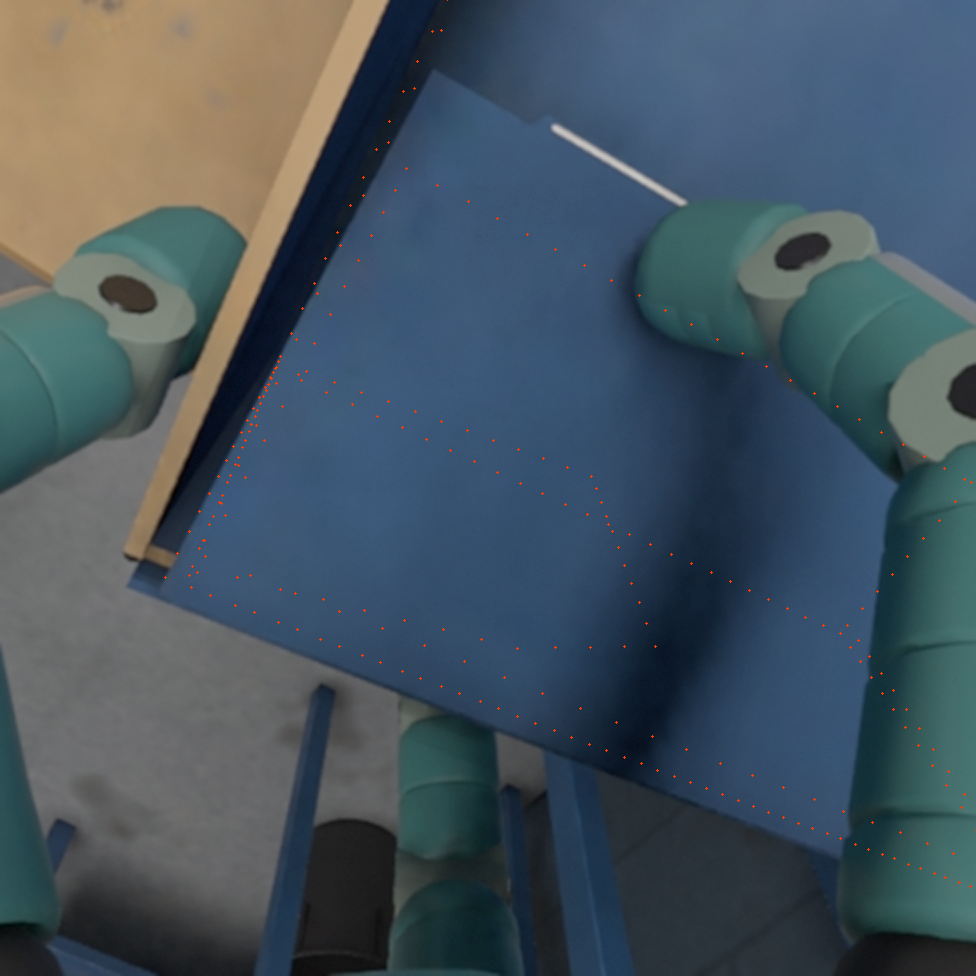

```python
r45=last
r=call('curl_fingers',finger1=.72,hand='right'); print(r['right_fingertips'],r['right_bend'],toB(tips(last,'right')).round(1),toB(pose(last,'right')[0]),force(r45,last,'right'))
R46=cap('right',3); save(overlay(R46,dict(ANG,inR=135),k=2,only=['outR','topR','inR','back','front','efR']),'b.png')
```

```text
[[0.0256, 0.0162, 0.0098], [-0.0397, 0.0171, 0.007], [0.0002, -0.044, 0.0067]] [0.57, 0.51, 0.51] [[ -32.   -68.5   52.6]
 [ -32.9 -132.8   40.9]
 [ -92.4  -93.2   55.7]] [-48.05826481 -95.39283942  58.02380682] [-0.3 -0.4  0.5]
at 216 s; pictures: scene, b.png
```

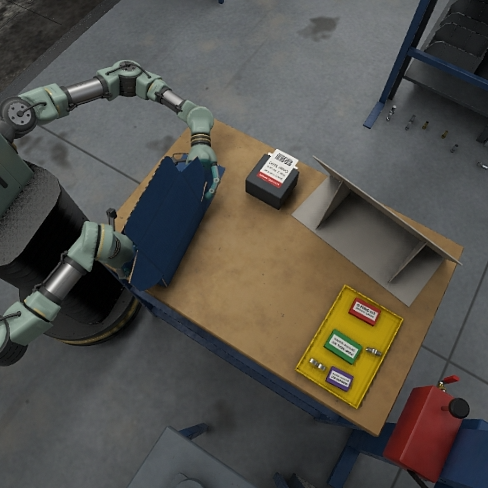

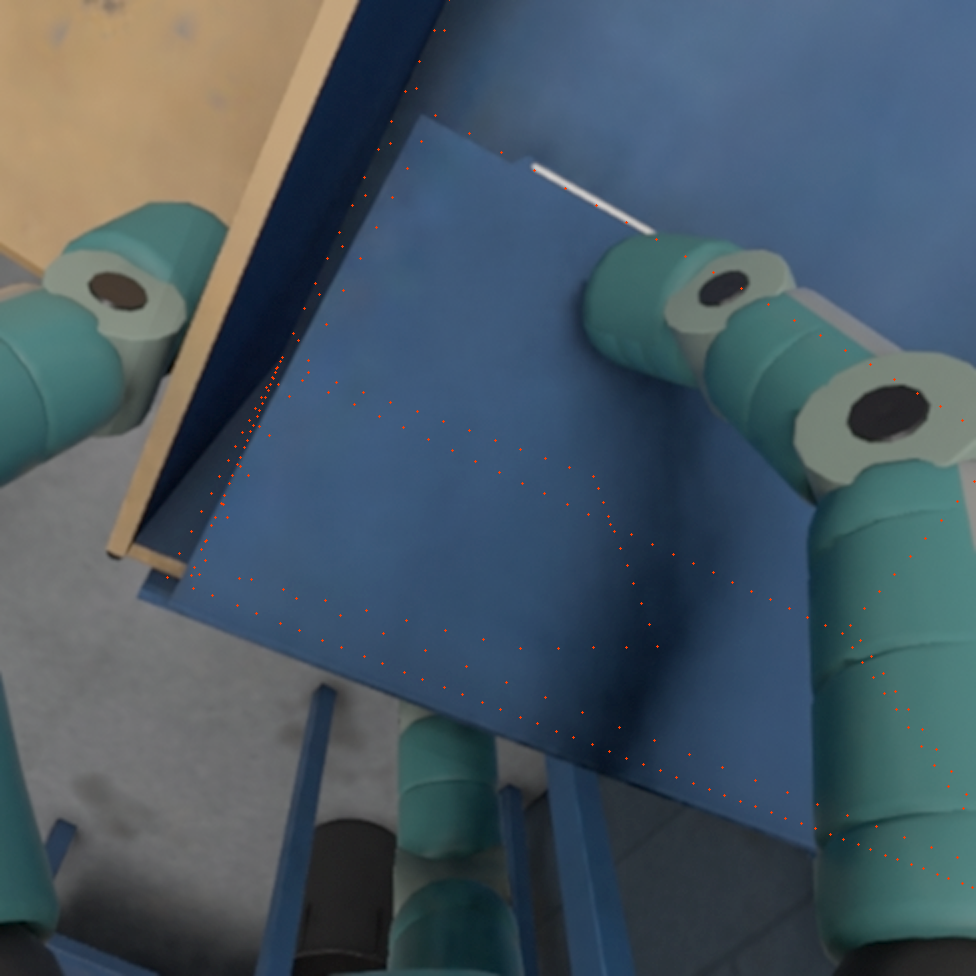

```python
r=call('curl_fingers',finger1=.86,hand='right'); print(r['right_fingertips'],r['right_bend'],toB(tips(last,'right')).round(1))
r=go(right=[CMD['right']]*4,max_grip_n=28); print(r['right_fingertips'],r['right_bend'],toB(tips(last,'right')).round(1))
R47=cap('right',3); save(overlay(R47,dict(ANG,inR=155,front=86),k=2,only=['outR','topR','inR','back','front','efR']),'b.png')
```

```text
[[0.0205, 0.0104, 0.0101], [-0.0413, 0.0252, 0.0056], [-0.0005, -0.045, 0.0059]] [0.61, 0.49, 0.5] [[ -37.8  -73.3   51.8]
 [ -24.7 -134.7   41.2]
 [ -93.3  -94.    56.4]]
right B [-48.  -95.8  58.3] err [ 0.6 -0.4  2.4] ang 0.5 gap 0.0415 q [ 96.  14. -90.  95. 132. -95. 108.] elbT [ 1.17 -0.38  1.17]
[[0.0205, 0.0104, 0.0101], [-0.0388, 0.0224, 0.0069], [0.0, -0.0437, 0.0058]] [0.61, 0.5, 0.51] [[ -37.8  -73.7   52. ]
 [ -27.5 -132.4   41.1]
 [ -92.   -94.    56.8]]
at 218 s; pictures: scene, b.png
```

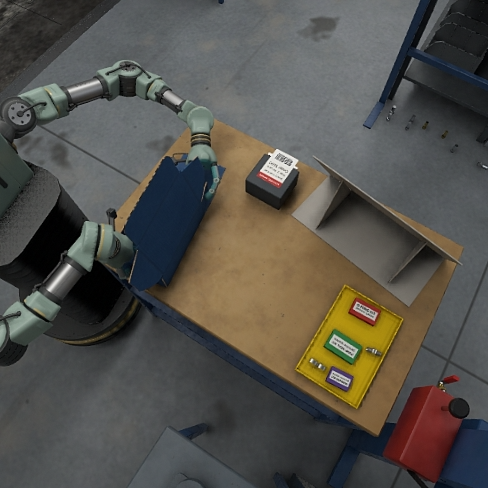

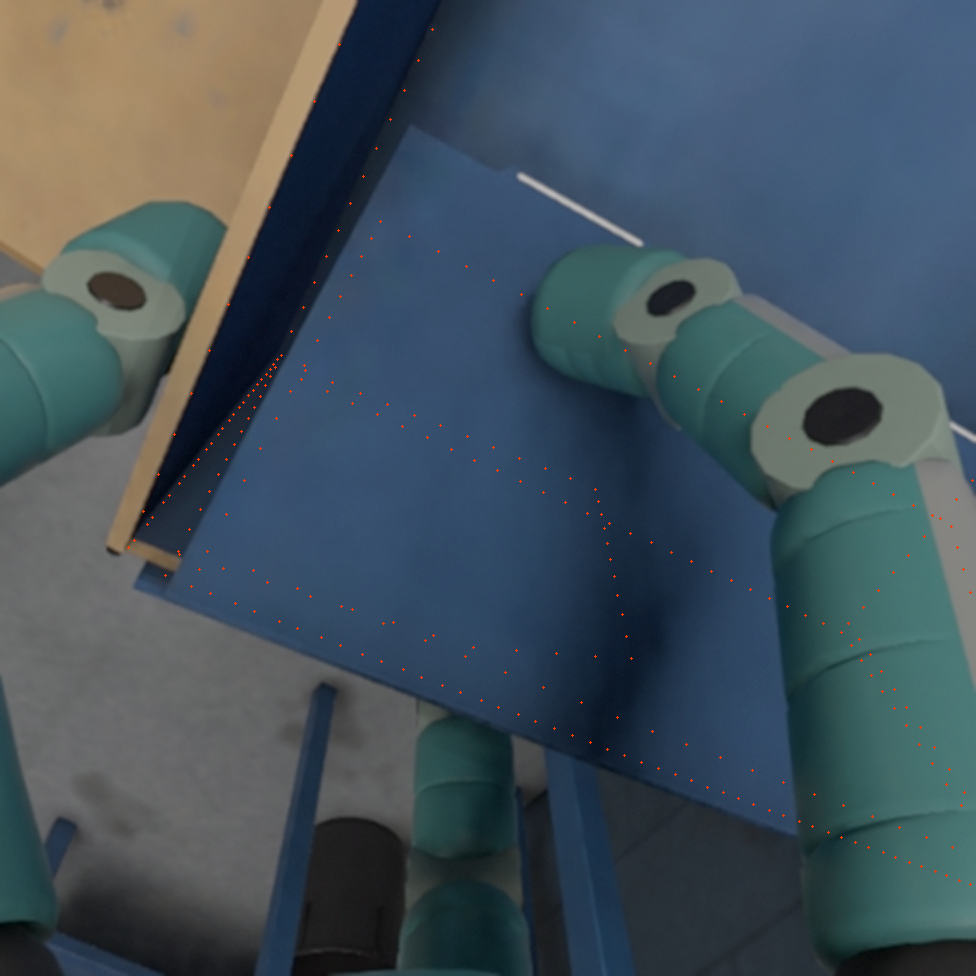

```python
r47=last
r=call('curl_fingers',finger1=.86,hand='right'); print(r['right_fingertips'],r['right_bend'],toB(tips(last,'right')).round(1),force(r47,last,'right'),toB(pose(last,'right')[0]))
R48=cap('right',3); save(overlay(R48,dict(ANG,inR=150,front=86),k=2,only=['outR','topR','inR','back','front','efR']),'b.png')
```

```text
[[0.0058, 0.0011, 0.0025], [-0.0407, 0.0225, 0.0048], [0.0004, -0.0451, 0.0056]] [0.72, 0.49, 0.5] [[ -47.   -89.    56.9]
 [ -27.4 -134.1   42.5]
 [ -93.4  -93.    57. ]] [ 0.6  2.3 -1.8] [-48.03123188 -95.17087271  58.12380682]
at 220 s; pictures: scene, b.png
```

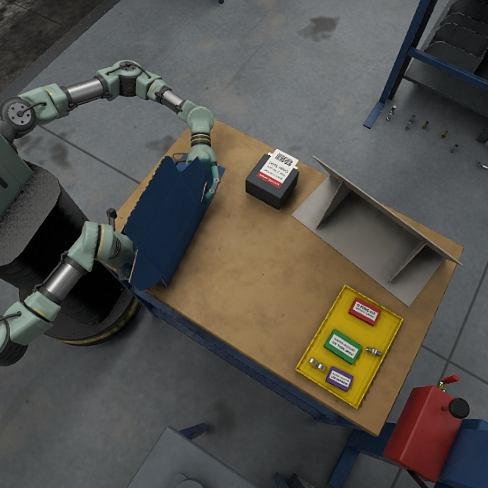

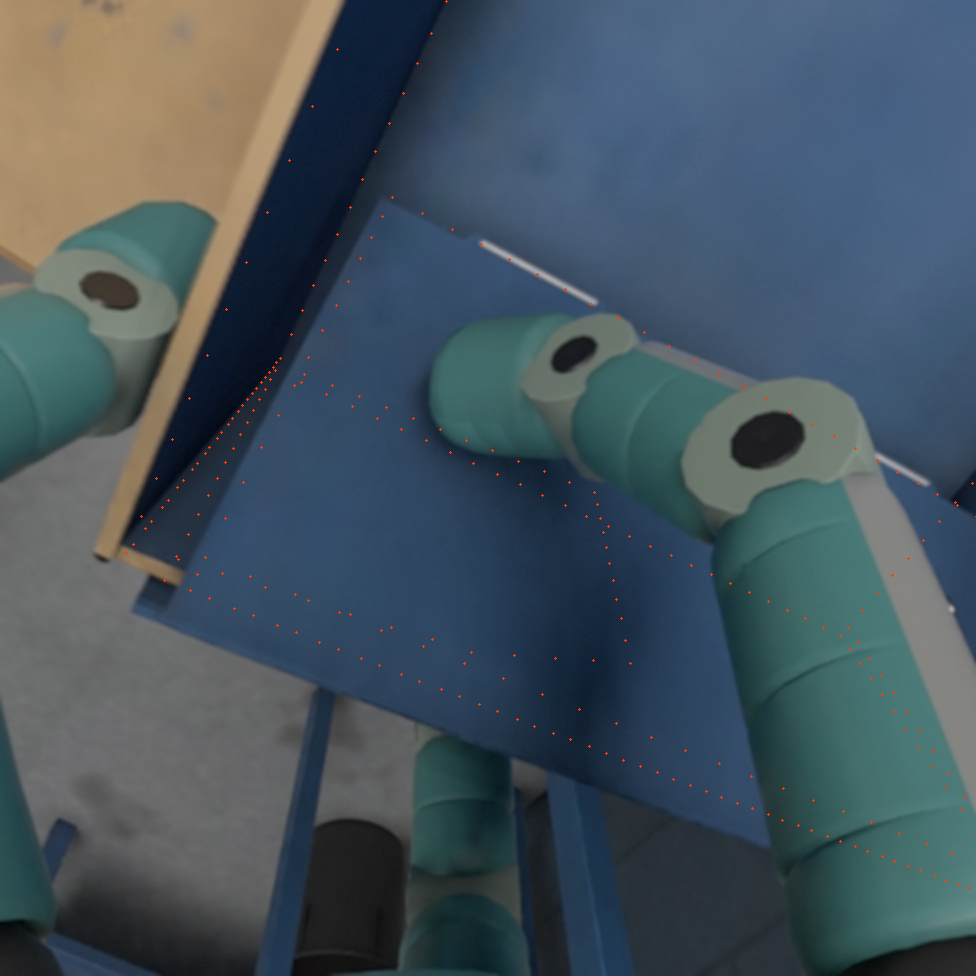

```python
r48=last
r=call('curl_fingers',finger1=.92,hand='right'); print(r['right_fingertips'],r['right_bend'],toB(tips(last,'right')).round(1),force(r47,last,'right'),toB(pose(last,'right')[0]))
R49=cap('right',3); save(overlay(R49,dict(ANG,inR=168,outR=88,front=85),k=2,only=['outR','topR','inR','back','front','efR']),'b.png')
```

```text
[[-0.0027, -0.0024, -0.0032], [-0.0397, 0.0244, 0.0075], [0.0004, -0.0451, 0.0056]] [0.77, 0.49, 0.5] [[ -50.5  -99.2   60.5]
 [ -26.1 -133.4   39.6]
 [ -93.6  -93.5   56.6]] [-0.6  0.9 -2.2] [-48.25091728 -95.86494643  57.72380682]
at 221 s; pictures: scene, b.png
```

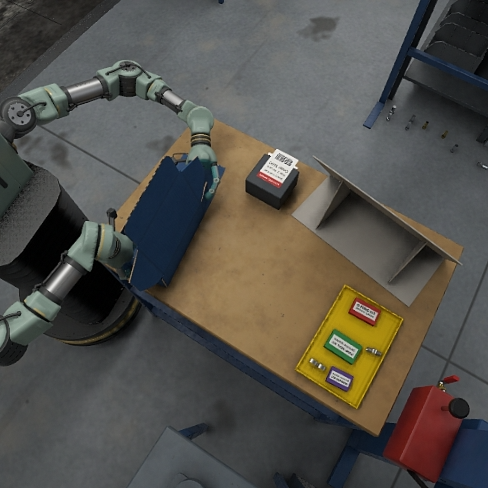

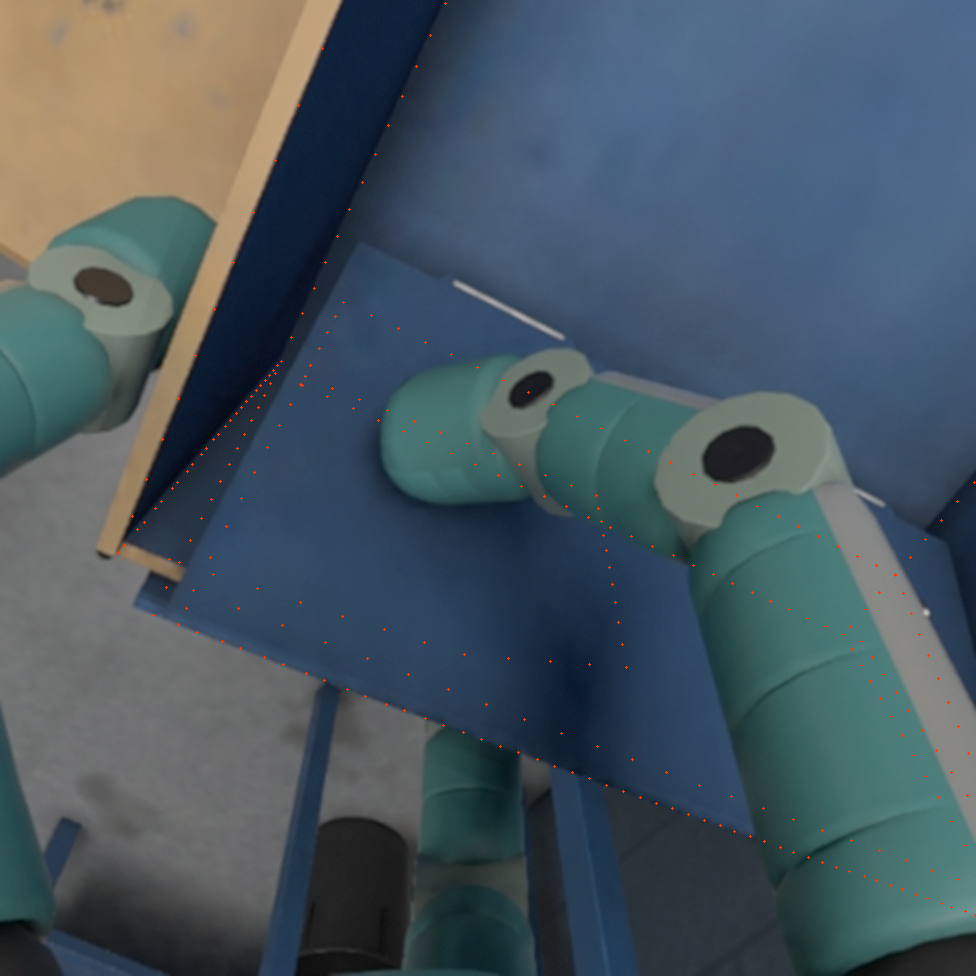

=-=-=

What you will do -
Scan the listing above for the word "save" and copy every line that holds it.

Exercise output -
R46=cap('right',3); save(overlay(R46,dict(ANG,inR=135),k=2,only=['outR','topR','inR','back','front','efR']),'b.png')
R47=cap('right',3); save(overlay(R47,dict(ANG,inR=155,front=86),k=2,only=['outR','topR','inR','back','front','efR']),'b.png')
R48=cap('right',3); save(overlay(R48,dict(ANG,inR=150,front=86),k=2,only=['outR','topR','inR','back','front','efR']),'b.png')
R49=cap('right',3); save(overlay(R49,dict(ANG,inR=168,outR=88,front=85),k=2,only=['outR','topR','inR','back','front','efR']),'b.png')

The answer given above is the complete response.